I worked over 20 years at Diablo Canyon NPP, where is was forbidden to cut rebar during core drilling. We used a ground detector device that plugged into a grounded receptacle, then the core drill plugged into this device. When any metal was encountered during the drilling process the unit tripped. I have been unable to locate one of these devices, as the question just came up at my new job on how to avoid cutting the rebar. This inexpensive device alleviated the need for X-ray, GPR, or magnetic imaging. Where do I find one of these devices? What is it called?

Thanks.
 

Fulthrotl

~Autocorrect is My Worst Enema.~
Anytime you core drill through a slab I imagine you can hit rebar. Is x-raying of a slab always required and if not how to you avoid the rebar? THanks.

milwualkee makes a metal detector for about $400 that works well..... i've
verified results right alongside a guy doing ultrasound, and i'd trust it,
but not on a POST TENSION deck.

cables on post tension are 1/2" cable, sheathed in greased sleeves, pulled to
20,000 lbs tension, most of the time.

i broke one, once, in 1984, on the meridian hotel across from john wayne
airport. i was trying to locate a buried red dot in the slab, and was directed
by my foreman to do so with a hilti TE 72 with a bull point on it.

i just barely nicked it, and the sound was like a 30-06 going off in a tile
bathroom. the cable came out the side of the building, went across the
parking lot, as it was 4 floors up, and went thru the glass on the office
building next door. it also blows out chuncks of concrete 6" wide and
4' long, where the peaks and valleys in the cable are at in the slab.

nobody was hurt.

repair of the cable back then was $15,000.
now, it runs about $80,000 i was told recently.

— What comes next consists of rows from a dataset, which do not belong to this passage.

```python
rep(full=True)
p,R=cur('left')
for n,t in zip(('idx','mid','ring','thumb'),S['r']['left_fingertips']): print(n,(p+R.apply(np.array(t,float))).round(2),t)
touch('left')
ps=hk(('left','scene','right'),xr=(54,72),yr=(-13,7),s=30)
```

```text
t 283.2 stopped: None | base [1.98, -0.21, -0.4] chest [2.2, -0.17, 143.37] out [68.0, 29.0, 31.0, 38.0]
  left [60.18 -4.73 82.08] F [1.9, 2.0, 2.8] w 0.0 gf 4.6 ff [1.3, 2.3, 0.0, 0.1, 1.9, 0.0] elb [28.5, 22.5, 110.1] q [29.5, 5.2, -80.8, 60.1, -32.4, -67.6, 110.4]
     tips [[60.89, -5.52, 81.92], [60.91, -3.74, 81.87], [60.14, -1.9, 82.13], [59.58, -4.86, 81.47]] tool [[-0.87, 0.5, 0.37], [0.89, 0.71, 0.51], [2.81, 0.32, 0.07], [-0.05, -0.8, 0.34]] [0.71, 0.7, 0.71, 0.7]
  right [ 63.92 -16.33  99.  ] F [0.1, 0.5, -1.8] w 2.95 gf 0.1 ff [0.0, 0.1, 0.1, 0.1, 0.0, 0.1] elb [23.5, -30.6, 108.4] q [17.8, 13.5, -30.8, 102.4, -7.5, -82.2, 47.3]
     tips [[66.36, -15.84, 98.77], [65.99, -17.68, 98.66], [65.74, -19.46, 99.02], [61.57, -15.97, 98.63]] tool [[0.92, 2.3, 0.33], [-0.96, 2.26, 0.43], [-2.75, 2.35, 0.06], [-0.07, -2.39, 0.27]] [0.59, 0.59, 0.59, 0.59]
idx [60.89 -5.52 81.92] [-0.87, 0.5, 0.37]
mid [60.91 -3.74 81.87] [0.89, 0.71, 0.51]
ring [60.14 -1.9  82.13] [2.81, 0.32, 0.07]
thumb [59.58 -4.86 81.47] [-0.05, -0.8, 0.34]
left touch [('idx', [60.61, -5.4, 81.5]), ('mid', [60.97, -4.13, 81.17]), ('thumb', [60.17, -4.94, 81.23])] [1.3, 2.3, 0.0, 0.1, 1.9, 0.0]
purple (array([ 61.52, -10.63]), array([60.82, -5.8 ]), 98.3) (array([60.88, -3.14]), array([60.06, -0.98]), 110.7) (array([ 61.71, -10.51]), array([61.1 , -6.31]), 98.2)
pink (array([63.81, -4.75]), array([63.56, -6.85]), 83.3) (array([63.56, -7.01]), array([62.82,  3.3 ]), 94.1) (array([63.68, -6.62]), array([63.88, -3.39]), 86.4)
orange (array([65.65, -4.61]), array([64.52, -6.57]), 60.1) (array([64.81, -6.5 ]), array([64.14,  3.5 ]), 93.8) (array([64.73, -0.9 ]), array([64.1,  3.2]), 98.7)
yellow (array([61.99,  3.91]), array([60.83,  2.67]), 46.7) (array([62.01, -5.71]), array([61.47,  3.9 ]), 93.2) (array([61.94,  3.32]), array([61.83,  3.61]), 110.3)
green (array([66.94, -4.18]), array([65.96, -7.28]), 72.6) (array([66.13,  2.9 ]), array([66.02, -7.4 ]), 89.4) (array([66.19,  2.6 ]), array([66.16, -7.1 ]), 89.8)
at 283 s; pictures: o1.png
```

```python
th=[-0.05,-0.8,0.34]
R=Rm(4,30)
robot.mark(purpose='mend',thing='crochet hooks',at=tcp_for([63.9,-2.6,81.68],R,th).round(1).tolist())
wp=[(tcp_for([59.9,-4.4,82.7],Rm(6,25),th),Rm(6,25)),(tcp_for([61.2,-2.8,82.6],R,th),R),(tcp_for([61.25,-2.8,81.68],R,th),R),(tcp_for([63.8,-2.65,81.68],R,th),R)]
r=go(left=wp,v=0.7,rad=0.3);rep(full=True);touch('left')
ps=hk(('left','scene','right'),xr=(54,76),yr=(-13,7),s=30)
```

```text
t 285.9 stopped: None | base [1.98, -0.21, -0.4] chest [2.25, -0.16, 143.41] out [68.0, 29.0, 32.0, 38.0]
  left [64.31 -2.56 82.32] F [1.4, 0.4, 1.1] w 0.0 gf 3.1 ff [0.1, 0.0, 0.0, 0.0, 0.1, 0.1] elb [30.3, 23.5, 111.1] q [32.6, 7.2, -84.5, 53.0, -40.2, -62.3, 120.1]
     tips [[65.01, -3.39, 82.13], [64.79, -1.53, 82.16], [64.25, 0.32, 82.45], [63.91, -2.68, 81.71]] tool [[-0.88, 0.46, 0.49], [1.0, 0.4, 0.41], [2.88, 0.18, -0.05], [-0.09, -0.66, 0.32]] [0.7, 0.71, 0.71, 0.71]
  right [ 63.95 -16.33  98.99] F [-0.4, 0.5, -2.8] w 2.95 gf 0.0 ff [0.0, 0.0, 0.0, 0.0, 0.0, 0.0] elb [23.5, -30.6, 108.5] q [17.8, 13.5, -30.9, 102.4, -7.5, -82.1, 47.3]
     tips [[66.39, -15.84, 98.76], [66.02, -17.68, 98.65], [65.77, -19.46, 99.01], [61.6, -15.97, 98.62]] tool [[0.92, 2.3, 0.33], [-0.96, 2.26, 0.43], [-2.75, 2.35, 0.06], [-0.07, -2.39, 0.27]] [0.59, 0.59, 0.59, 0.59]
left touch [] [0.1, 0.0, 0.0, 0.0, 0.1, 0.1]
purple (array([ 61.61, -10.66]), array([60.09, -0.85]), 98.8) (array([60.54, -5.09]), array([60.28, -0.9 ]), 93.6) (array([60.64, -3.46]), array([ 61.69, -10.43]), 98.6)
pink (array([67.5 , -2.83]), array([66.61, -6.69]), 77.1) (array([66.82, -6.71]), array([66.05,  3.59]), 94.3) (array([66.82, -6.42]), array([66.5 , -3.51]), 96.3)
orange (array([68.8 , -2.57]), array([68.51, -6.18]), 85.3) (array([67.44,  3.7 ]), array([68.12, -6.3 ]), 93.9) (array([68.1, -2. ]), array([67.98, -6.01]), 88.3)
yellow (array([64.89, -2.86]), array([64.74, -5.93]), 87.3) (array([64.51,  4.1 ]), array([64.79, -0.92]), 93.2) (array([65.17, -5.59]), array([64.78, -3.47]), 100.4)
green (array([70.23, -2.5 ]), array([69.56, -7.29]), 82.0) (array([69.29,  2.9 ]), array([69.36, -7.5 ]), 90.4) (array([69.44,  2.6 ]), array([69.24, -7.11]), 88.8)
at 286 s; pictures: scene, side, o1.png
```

post tension, i x-ray before hand with a licensed guy... then i use
my metal detector over the area to detect any metal before i cut,
and i get my lucky rabbits foot out of the work truck as well, in
case i need it.


randy
 

K8MHZ

Senior Member
Location
Michigan. It's a beautiful peninsula, I've looked
Occupation
Electrician
None prestressed slabs with re-bar are no match for a coring machine -- just goes a little slower as you go thru the rebar. Of course it can go thru a raceway too???

In my first year as an apprentice I was asked to help find an open circuit in a factory. I had worked in industrial maintenance before I came into the apprenticeship and loved chasing down wires. I located it, someone had core bored a 4 inch hole through a 2 inch rigid pipe in the poured concrete floor. They cut right through all three phases of a 60 amp 440 volt branch circuit. I always wondered how that could have happened without the person doing the boring noticing. First, the circuit was live when it was cut. Second, have you ever done a bore through a wall or floor and not looked into the hole when you were done????
 

Alwayslearningelec

Senior Member
Location
NJ
Occupation
Estimator
In my first year as an apprentice I was asked to help find an open circuit in a factory. I had worked in industrial maintenance before I came into the apprenticeship and loved chasing down wires. I located it, someone had core bored a 4 inch hole through a 2 inch rigid pipe in the poured concrete floor. They cut right through all three phases of a 60 amp 440 volt branch circuit. I always wondered how that could have happened without the person doing the boring noticing. First, the circuit was live when it was cut. Second, have you ever done a bore through a wall or floor and not looked into the hole when you were done????